Interview With Jupiter Mendoza of “Pirate Master”


Pirates are all the rage these days. Pirates of the Caribbean: At World's End sailed to No. 1 at the box office last weekend to the tune of $142 million over four days, and tonight, CBS premieres their newest reality/adventure series, Pirate Master, where eight men and eight women become "modern-day pirates on a high seas adventure" (according to the website) who will "live as buccaneers and travel around the Caribbean island of Dominica in search of hidden treasure that will total $1 million."

Pirate Master is the latest creation of Mark Burnett, the producer who gave us Survivor and The Apprentice, and it will have classic Burnett touches such as a "Pirate's Court" held at the end of each episode where one unlucky matey will be "cut adrift." The contestants — er, pirates — will undertake weekly "expeditions" (instead of challenges), decipher clues and, of course, engage in mutinous behavior.

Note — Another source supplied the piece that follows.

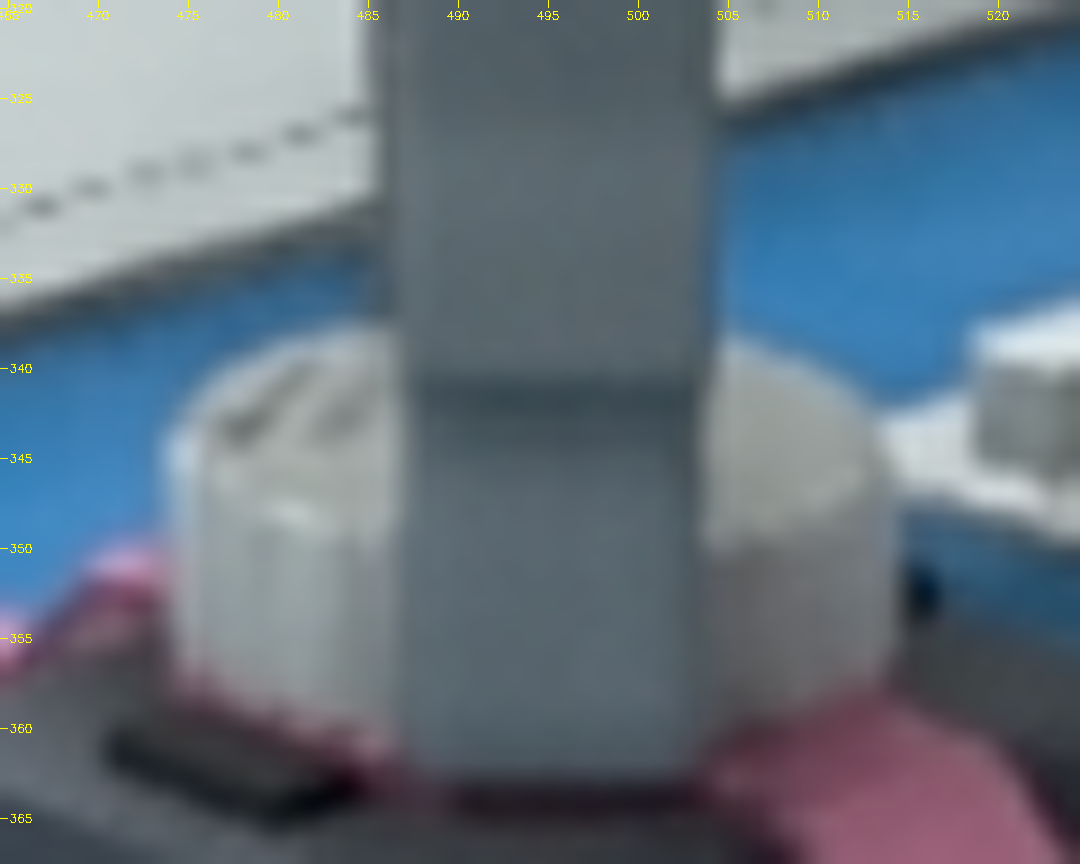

On the eve of the show's launch, spoke with Jupiter Mendoza, one of Pirate Master's 16 contestants — and its only known lesbian. CBS wouldn't allow us to discuss any of the show's content before it aired, so Jupiter talked about how she lives as a modern-day pirate, why being a lesbian was not part of her strategy for winning, and why pirates need more bling. How did you hear about the show?

Jupiter Mendoza:
I heard about the show through my friend, Courtney [Marit from Survivor: Panama] She called me up and said, "This show was made for you." I kind of live my life as a modern-day pirate anyway, and she thought this show would be fantastic for me, and it was.

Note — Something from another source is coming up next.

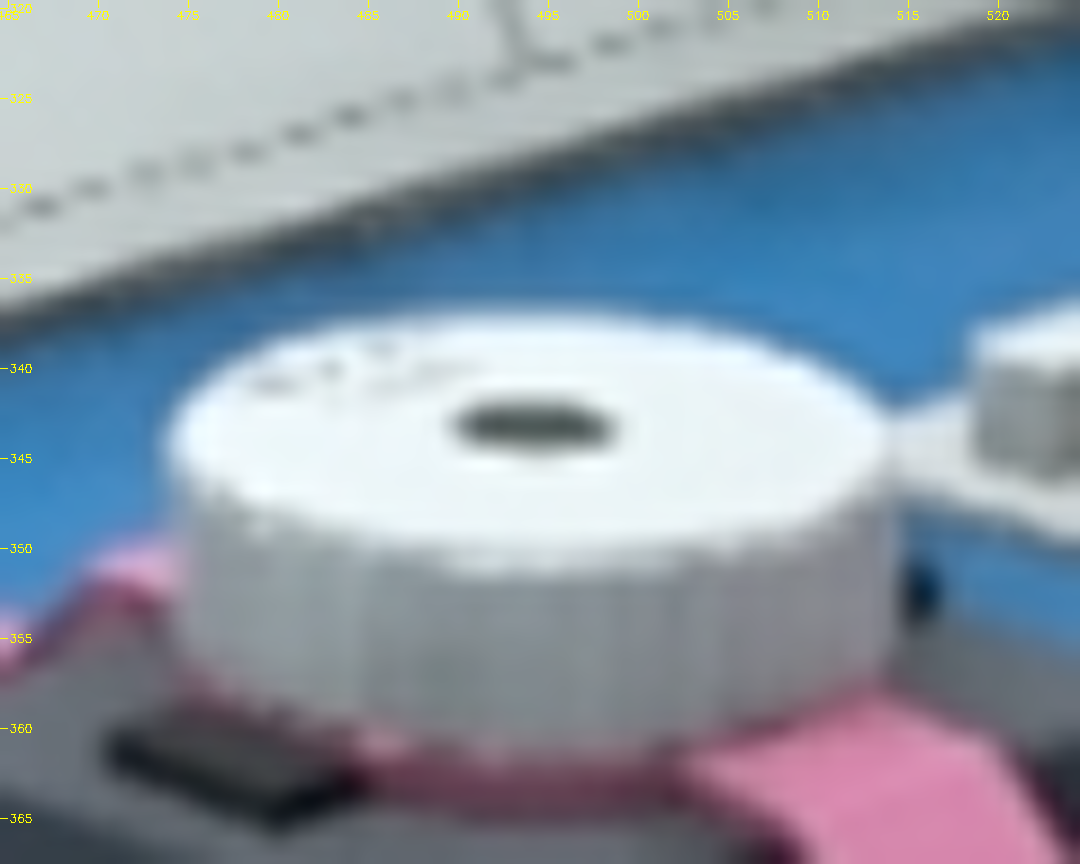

AE: You live your life as a modern-day pirate? What does that mean?

Well, sometimes I have to kind of finagle my way through certain situations … and make sure I make money. Also, as a modern-day pirate, I helped build a pirate spaceship. We take [it] out to the desert to Burning Man every year. I consider myself a wench just as much as I consider myself a pirate.

AE: Is the pirate/wench thing like a butch/femme thing?

I feel like there's a wench and a pirate. Wenches need to have just as much notice as a pirate.

AE: So wenches aren't getting their due? Is that what you're saying?

JM: I don't think so. I think they're not as recognized as much as they should [be]. Wenches usually get the brunt in pirating.

AE: Always the plundered, never the plunderer.

Yeah. Exactly. But you know, if a pirate is what I need to be, a pirate is what I will be. I'm a pirate and definitely a wench.

AE: I know your type.

Oh really?

AE: What makes a good pirate?

Putting yourself out there, being extremely competitive. You know, no one likes a slacker. You have to put everything in. You have to make sure that you keep your head on your shoulders and watch your back at the same time because, you know, pirates like to lie, cheat and steal.

AE: This show is like Survivor, but there's none of that whining, "You promised you'd watch my back" after someone gets burned. A pirate is supposed to be a liar.

Absolutely. You know, I think there's definitely going to be a lot of that. I think a lot of people are saying one thing and really doing something else.